A few years ago I drove with one of my colleagues and a student
from Ephesus to Miletus. This was but one day in a four week trip to
Asia Minor where we had gone to photograph ancient archeological sites for
an internet project called The Virtual World (if you want to see it, visit
http://moses.creighton.edu/vr). Our day at Miletus was oppressively
hot, and Miletus itself is a dismal ruin. The water table has shifted since
Paul’s day, and the ruins are swampy and dank. Many are covered
with calcified deposits from centuries of flooding.

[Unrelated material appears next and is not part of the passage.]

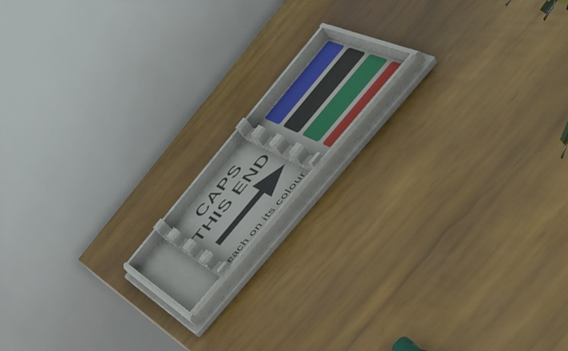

Little of the ancient
glories of that city remain. To me, Miletus seemed inhabited by ghosts,
and I was glad to return to our lovely hotel near Ephesus with expansive
views of Mediterranean.
The memory of Miletus undoubtedly has influenced my interpretation of today’s
readings, but my over all impression is that Paul is quite sad and tired.

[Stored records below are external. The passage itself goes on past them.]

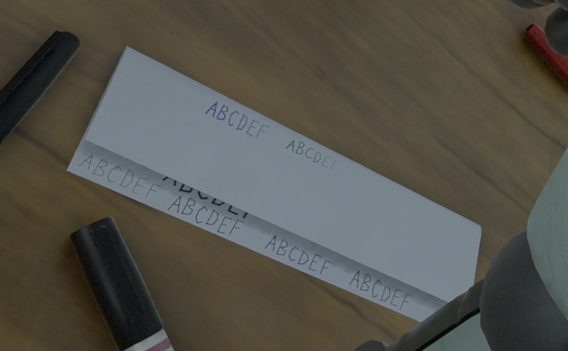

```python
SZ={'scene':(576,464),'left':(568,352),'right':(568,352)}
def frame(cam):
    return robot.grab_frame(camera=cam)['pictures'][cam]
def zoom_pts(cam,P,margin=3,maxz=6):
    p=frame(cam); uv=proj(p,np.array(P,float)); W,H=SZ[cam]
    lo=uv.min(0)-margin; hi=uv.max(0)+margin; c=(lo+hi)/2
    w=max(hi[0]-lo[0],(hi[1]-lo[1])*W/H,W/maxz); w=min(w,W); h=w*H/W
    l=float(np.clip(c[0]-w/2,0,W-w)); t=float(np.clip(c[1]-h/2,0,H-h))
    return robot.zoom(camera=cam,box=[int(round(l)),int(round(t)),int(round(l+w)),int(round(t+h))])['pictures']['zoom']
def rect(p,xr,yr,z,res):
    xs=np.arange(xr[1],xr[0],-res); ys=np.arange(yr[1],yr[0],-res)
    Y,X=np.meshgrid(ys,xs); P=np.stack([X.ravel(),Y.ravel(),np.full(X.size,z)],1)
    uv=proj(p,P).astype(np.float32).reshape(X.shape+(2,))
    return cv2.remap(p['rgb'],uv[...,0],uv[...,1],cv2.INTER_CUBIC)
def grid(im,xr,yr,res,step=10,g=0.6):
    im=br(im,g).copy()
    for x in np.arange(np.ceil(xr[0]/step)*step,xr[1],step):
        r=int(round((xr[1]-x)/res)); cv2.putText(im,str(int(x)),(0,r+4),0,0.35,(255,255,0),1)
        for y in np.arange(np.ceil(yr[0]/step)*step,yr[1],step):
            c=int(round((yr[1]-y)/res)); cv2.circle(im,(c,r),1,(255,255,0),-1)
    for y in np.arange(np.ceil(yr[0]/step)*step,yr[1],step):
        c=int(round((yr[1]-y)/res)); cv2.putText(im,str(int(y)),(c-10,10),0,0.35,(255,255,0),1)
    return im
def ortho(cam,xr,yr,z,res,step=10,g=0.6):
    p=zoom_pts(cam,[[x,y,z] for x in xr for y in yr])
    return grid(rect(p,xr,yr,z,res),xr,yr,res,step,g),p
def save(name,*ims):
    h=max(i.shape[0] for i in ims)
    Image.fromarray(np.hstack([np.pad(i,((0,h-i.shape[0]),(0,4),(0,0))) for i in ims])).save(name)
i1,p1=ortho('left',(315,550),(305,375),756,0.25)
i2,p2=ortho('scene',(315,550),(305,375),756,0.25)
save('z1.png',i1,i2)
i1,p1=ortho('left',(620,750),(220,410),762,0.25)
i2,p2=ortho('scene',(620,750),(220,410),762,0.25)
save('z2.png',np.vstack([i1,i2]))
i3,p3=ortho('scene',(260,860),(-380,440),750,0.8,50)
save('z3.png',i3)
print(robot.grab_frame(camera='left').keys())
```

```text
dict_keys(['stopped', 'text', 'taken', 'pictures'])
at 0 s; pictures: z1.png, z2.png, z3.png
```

Indeed, there is a kind of melancholy that permeates the passage from Acts.
How odd for an Easter reading. But the theme is definitely there. Paul
expects never to see again many of the people he loves, he predicts his own
imprisonment and future suffering, and he expresses his longing to finish
the course. It seems to me that for Paul on this particular day the
course seemed very long indeed.
At the hospital where I distribute communion I see the face of Paul in the
longing of the sick. As they gaze at the host and I say “the
body of Christ,” I see the long course they have run and how they long to
complete it, yet perhaps not today. The longing is mixed with hope
for another tomorrow, for a return to health and for the gift of running
a bit longer. For many health will return, but in my Miletus-inspired
pensiveness I think the return is but a delay, and one day the course will
be complete. I am profoundly aware of my own frailty.
Even Jesus had to return to the Father, I remind myself. Easter does
not mean the evasion of suffering or an escape from the travail of transition
to a new form of life. There is a kind of sadness in Jesus departure
from the world as he ascends (in a few days) to glory. We should not
forget that the prayer of Jesus that we read today was uttered before his
passion, in the hope of transformation. May it be a consolation to
all who suffer in the season of Easter.
“Blessed day by day be the Lord, who bears
our burdens: God who is our salvation. God is a saving God for us; the Lord,
my Lord, controls the passageways of death.”